Tra loro, 22 imprenditori agricoli e proprietari terrieri, per i quali sono stati disposti gli arresti domiciliari e il sequestro dei beni, comprendenti una ventina di aziende (tra cui 5 cooperative agricole) e 200 appezzamenti per un valore complessivo di 10 milioni di euro. Il loro quadro accusatorio risulta più pesante (rispetto a quello degli altri 8 fermati) perché dovranno rispondere anche di truffa aggravata ai danni dello Stato, per aver percepito illegalmente i contributi agricoli concessi.
A dare il via all’ “Operazione Migrantes” sono state le testimonianze rese da circa 15 extracomunitari, costretti ad allontanarsi da Rosarno, all’indomani degli scontri che sconvolsero il centro calabrese, causando una vera e propria guerriglia urbana.

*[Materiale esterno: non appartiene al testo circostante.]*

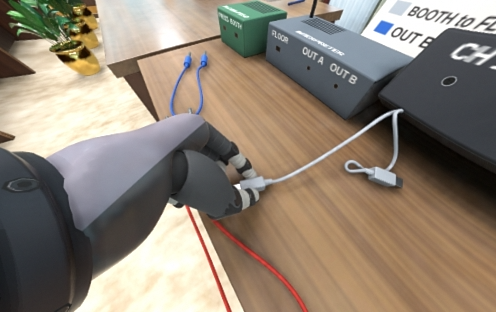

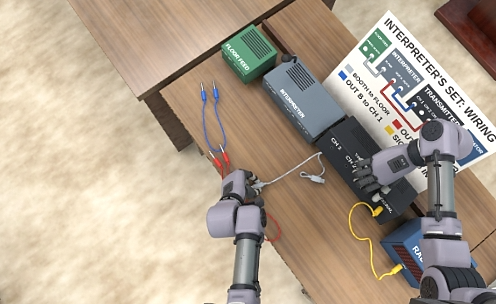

Trasferiti nei centri d’identificazione di Bari e Crotone, i clandestini hanno cominciato a raccontare le loro storie di sfruttamento nei campi, fornendo agli investigatori una fotografia nitida e dettagliata della situazione, che è stata poi confermata dalle numerose intercettazioni che hanno consentito l’arresto dei “caporali”.
“Lavoravamo dall’alba fino a che non si vedeva più”: hanno riferito gli extracomunitari che, grazie alla loro preziosa collaborazione, beneficeranno di un permesso di soggiorno speciale che consentirà loro di rimanere nel nostro Paese. I loro racconti parlano di sfruttamento e disumanità, di turni di lavoro massacranti (fino a 14 ore al giorno) per una paga di 22 euro, di cui tre venivano trattenuti dai “caporali” per le spese di trasporto. Non solo, dieci euro era la tariffa concordata dagli stessi “caporali” per ogni singolo lavoratore fornito agli imprenditori agricoli che offrivano 1 euro a cassetta per la raccolta dei mandarini e 50 centesimi per le arance.
Un quadro di assoluta desolazione umana, esasperato dalle disagiate condizioni in cui i braccianti erano costretti a vivere nelle sistemazioni di fortuna arrangiate nelle campagne di Rosarno e Rizziconi o nelle fabbriche abbandonate della Rognetta e dell’ex Opera Sila. Tanto quanto basta non certo per giustificare gli scontri scatenatesi qualche mese fa a Rosarno (che causarono il ferimento di 53 persone), ma per comprendere l’esasperazione di centinaia di moderni schiavi, costretti a lavorare come bestie, alle dipendenze di uomini senza scrupoli, disposti a barattare la dignità umana per pochi euro.